SUBTRACTIVE - Red and green pigments, when mixed, appear gray.
ADDITIVE - Red and green photons of light, when mixed, appear yellow.

If red paint reflects red photons and green paint reflects green photons, why does the paint appear gray?  

Is red paint reflecting some red photons while absorbing some red photons?

Also, are all red photons the same wavelength, or are some red photons lighter or darker with different wavelength?

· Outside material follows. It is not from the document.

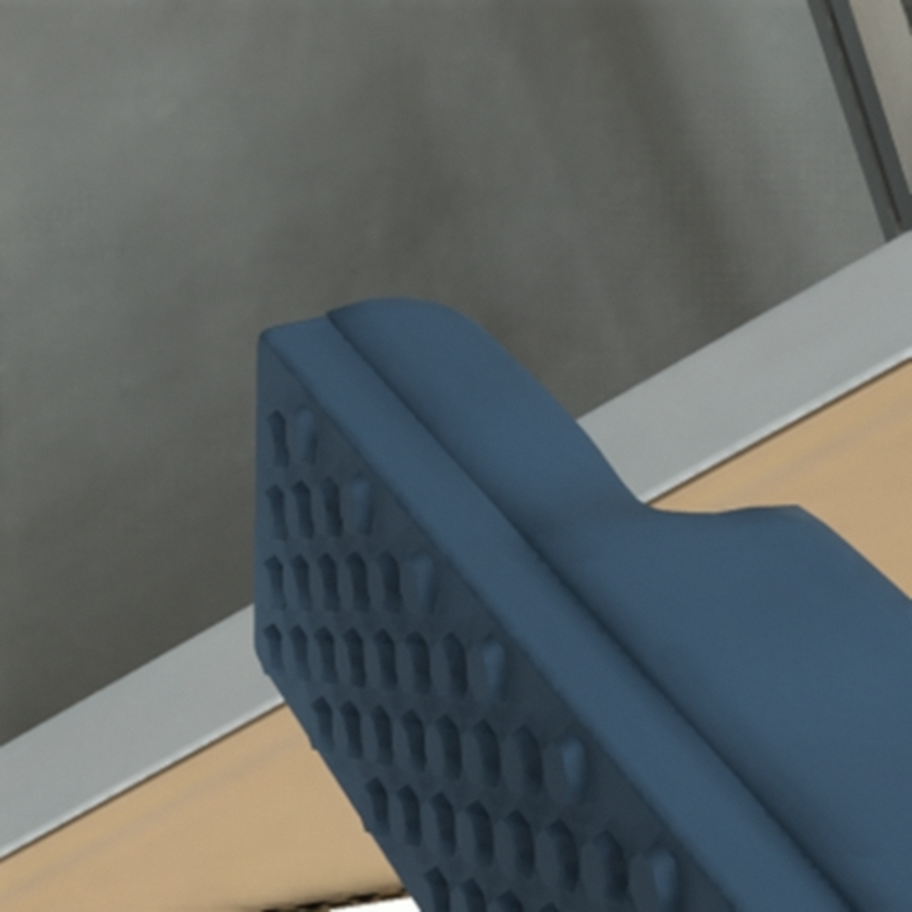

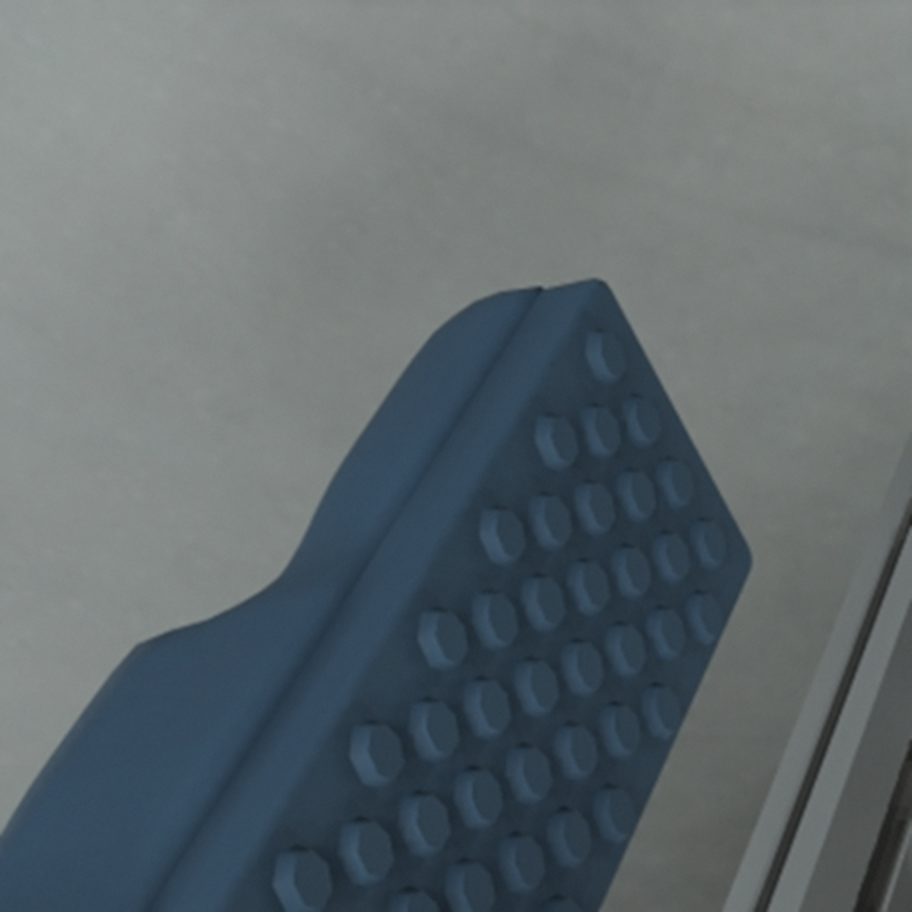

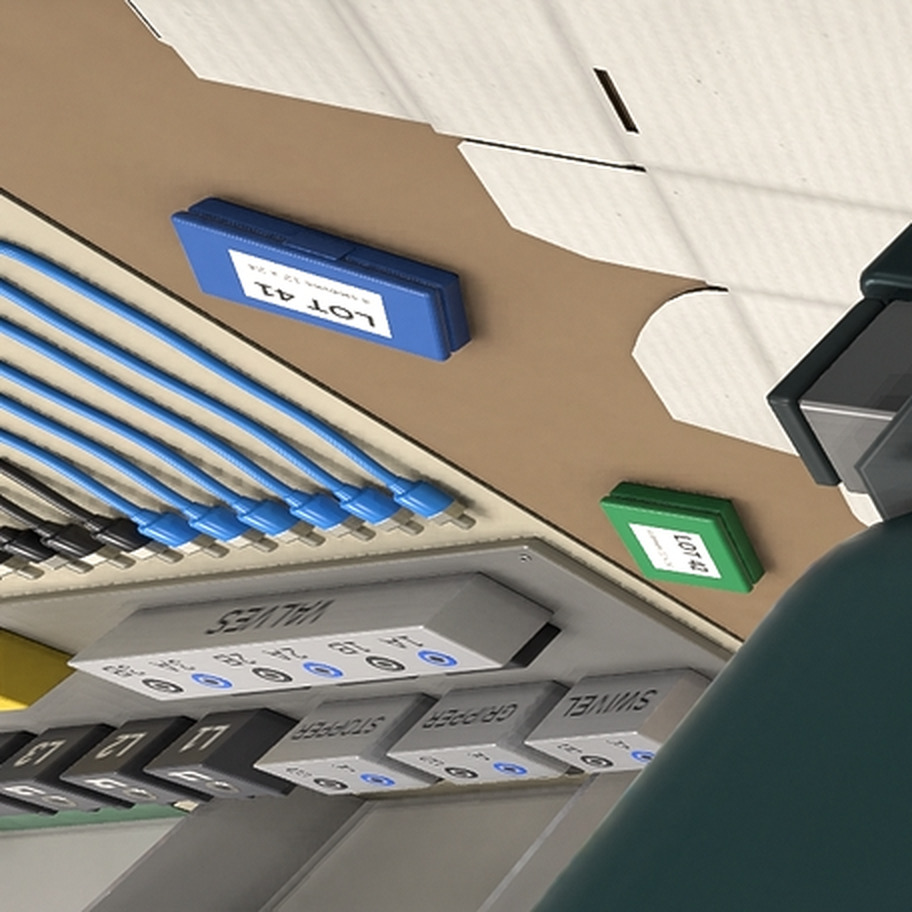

OK, paint doesn't work that way.  When you mix some red and green paints, you get brown.  When you use light, you excite the long and medium cones in the eye in a way that appears yellow, but is not.  Only by separating the light coming from a substance in a spectrometer can you tell what the "real" color spectrum of something is.  Red is a range of wavelengths that humans have deemed "red."  They are not "darker" or "lighter," because they are photons.  You perhaps mean closer to infrared or closer to orange (another arbitrary distinction).  In some languages there are only two or three words for color.  The first two are always black and white, the next is always red, after that are common colors in nature like green and blue.  In China, they split their rainbow into more colors than we do in English.  That's just a matter of perception.  If you mix red and green paint to get gray, then you are observing the paint mostly absorbing light at all of those respective wavelengths (but not completely, or you'd get black). Reflection is really complex, if you try different paints you will get different results.  Your perception is based on the stimulation levels of the three different color cones in your eye.  That's why you can have yellow and blue photons enter your eye (stimulating the short and medium cones), and perceive green when there are no photons in the "green" wavelengths present.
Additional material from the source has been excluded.